First of all, thank you for introducing me to this interesting poem and the poet who wrote it, Natasha Tretheway; I must admit that I'd never heard of her before.
Natasha Tretheway was born in Mississippi in 1966 to a mixed-race couple: her mother was African-American, her father was a white man from Canada. In 1966 Mississippi, such a marriage was not only scandalous, but illegal.
Natasha Tretheway was born very light-skinned, but her mother insisted that she identify herself as "black." The poem is about the lies that Natasha sometimes told in order to be accepted by white society.
This is where the poem's colors come in. Natasha would tell people that she was "light-bright near white," but these were just "white lies." This seems to have a double meaning: these lies were harmless (at least in Natasha's mind) and they were about being white and intended for white people.
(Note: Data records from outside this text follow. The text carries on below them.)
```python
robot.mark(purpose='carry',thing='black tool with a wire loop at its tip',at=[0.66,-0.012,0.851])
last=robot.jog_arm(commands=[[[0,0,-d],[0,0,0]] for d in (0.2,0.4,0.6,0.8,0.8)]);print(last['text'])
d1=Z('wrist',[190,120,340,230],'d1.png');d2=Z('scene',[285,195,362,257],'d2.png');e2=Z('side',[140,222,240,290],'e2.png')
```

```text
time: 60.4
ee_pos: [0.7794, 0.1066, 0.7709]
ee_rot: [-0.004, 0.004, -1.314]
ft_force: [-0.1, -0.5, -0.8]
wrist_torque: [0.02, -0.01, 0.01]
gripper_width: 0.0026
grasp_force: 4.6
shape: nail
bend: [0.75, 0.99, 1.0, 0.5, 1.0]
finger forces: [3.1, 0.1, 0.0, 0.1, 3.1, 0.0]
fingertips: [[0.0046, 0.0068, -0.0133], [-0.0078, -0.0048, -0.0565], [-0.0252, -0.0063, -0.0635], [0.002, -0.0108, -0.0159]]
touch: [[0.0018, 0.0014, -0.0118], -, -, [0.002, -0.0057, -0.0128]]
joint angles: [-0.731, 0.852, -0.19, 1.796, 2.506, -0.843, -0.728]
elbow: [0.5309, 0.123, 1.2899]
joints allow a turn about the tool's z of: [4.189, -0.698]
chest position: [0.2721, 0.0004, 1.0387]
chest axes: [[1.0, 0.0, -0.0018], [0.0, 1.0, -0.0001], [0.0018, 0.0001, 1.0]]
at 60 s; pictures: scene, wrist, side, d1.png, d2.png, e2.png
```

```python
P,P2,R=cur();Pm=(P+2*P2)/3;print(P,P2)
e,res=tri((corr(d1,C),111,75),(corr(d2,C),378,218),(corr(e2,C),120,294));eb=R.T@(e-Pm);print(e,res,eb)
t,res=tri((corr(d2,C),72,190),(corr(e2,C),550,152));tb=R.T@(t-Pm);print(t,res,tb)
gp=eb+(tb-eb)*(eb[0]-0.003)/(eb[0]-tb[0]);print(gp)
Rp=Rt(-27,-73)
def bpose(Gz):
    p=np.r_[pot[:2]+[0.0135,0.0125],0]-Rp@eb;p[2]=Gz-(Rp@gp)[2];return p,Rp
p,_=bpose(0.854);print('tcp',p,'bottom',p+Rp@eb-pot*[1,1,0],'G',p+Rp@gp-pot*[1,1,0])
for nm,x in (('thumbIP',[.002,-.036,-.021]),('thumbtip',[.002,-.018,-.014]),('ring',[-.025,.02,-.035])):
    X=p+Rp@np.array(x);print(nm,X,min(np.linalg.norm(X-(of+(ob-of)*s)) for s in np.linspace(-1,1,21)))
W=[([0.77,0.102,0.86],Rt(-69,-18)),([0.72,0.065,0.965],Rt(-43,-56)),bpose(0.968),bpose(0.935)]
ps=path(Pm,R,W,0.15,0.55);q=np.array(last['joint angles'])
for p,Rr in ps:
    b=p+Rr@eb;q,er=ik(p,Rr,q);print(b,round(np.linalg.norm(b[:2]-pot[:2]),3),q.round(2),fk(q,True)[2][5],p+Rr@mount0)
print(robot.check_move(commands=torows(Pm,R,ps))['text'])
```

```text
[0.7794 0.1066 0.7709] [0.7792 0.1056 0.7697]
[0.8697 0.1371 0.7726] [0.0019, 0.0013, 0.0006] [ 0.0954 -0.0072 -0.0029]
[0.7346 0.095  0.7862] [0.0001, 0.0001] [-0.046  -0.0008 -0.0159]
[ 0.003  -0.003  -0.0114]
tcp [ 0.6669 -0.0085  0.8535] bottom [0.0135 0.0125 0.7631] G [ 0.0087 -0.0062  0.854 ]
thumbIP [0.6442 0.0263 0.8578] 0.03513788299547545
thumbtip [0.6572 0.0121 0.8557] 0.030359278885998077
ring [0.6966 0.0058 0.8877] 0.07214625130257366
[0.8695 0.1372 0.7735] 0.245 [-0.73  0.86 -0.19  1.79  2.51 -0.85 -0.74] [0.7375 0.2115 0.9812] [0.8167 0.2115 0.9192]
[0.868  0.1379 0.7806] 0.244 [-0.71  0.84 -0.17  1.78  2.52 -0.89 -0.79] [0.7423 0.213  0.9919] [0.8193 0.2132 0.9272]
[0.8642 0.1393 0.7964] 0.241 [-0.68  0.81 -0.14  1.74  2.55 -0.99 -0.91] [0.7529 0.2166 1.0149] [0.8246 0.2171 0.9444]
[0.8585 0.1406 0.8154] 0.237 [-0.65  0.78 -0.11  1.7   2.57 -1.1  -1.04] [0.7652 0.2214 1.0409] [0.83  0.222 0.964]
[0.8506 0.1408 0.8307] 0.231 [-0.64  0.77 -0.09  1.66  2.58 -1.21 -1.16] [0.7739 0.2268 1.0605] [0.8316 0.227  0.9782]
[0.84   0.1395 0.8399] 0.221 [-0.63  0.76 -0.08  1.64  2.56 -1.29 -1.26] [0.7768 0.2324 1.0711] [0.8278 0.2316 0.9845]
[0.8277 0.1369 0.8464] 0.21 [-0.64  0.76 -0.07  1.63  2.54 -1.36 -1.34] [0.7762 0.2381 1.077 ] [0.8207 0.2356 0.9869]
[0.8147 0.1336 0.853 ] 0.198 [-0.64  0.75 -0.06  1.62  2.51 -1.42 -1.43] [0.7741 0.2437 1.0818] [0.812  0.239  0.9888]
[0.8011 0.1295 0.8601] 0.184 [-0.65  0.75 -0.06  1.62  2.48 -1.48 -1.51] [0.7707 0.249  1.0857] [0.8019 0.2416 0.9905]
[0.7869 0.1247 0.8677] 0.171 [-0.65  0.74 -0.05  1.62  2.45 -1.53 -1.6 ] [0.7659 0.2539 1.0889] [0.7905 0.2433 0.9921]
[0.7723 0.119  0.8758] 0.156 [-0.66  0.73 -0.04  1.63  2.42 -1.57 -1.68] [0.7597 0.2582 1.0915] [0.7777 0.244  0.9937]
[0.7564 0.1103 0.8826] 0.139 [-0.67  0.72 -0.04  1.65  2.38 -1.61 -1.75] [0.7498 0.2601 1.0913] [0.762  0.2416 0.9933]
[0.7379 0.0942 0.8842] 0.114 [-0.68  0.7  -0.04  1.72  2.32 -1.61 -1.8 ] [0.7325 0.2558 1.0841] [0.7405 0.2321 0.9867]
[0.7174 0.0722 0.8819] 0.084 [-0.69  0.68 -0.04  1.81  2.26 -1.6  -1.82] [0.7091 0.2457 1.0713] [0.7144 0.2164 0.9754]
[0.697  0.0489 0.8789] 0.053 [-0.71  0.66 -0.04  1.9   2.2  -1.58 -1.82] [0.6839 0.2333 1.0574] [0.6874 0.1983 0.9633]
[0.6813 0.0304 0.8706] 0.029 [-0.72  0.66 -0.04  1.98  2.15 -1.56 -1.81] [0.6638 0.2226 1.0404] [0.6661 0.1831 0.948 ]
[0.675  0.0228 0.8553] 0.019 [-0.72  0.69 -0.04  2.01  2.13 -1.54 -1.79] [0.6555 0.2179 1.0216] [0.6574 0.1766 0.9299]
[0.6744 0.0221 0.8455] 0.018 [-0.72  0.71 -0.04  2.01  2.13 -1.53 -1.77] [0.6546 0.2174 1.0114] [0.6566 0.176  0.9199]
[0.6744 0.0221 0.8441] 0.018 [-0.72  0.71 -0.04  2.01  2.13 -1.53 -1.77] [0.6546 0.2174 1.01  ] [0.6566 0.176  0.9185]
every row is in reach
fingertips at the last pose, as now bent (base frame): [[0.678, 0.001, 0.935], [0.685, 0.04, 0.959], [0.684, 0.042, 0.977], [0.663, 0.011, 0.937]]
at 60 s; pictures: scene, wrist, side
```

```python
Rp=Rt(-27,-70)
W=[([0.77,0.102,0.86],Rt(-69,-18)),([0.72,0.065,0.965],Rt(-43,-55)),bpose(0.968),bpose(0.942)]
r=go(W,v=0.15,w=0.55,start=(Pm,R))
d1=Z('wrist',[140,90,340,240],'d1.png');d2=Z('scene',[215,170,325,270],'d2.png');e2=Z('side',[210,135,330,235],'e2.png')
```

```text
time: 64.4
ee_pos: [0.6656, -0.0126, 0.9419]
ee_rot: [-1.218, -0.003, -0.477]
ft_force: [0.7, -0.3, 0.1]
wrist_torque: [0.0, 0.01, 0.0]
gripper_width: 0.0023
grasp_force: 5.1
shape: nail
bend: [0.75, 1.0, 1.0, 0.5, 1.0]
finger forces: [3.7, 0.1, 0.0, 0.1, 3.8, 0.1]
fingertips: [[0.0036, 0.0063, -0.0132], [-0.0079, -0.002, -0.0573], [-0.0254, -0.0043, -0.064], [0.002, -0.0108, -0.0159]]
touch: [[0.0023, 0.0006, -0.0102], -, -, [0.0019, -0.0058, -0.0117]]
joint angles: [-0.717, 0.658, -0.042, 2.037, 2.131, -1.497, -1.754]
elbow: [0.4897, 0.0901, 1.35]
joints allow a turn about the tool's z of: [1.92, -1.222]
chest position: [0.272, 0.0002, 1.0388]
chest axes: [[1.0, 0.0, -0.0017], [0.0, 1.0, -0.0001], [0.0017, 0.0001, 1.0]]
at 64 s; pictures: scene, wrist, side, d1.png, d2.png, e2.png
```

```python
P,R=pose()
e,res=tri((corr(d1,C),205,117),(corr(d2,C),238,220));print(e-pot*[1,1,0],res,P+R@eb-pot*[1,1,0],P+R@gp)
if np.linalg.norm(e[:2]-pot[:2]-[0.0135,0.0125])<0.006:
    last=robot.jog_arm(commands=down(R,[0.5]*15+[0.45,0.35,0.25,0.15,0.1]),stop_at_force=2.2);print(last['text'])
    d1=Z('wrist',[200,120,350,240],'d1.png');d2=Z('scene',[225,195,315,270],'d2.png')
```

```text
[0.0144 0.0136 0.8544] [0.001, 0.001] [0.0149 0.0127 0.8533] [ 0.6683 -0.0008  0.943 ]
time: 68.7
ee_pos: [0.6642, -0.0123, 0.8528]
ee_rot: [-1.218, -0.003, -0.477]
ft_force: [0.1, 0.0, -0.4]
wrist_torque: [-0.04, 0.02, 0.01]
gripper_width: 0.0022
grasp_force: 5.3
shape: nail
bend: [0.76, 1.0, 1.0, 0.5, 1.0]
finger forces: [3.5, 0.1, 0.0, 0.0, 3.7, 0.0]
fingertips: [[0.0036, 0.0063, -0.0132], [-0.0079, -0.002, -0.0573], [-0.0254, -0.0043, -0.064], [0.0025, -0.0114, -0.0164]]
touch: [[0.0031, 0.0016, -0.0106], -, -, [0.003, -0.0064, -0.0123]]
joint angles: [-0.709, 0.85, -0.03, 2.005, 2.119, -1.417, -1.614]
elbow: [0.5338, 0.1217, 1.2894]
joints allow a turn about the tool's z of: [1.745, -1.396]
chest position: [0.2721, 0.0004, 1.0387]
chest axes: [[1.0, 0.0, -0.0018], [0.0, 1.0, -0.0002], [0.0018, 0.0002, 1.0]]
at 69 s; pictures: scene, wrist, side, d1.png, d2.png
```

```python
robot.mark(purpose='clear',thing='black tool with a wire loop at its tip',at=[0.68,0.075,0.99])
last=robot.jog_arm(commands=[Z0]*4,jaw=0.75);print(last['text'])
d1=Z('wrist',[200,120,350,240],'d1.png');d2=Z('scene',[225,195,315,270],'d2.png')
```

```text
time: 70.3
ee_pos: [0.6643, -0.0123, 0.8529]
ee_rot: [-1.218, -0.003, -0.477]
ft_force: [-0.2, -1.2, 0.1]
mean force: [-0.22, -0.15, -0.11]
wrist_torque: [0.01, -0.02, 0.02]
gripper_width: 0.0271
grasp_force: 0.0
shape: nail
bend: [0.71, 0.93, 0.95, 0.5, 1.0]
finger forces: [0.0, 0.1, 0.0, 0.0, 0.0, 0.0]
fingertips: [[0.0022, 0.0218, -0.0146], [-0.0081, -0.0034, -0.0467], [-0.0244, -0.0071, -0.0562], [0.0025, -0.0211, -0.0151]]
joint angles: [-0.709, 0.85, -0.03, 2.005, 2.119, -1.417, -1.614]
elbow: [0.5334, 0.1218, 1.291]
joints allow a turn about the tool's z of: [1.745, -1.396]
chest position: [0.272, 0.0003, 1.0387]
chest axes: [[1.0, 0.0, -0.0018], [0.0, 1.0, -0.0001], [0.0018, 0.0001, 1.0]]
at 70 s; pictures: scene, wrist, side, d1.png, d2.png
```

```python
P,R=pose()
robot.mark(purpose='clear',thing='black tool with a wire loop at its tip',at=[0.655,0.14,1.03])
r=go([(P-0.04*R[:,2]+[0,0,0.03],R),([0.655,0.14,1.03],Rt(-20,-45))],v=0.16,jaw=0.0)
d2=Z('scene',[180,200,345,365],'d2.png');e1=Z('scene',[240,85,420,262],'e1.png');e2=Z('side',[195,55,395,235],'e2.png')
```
Amongst black people ("in a black place"), Natasha would say that she was "high yellow, red-boned." These are terms that African-Americans sometimes use to describe their fellows who are relatively light-skinned.
Natasha's mother did not approve of her lying. She would punish her daughter by washing out her mouth with ivory soap. Natasha ends the poem by saying, "I swallowed suds/ thinking they'd work/ from the inside out." The poet seems to be saying that denying her identity was a spiritual "sin" that had to be cleansed "from the inside out."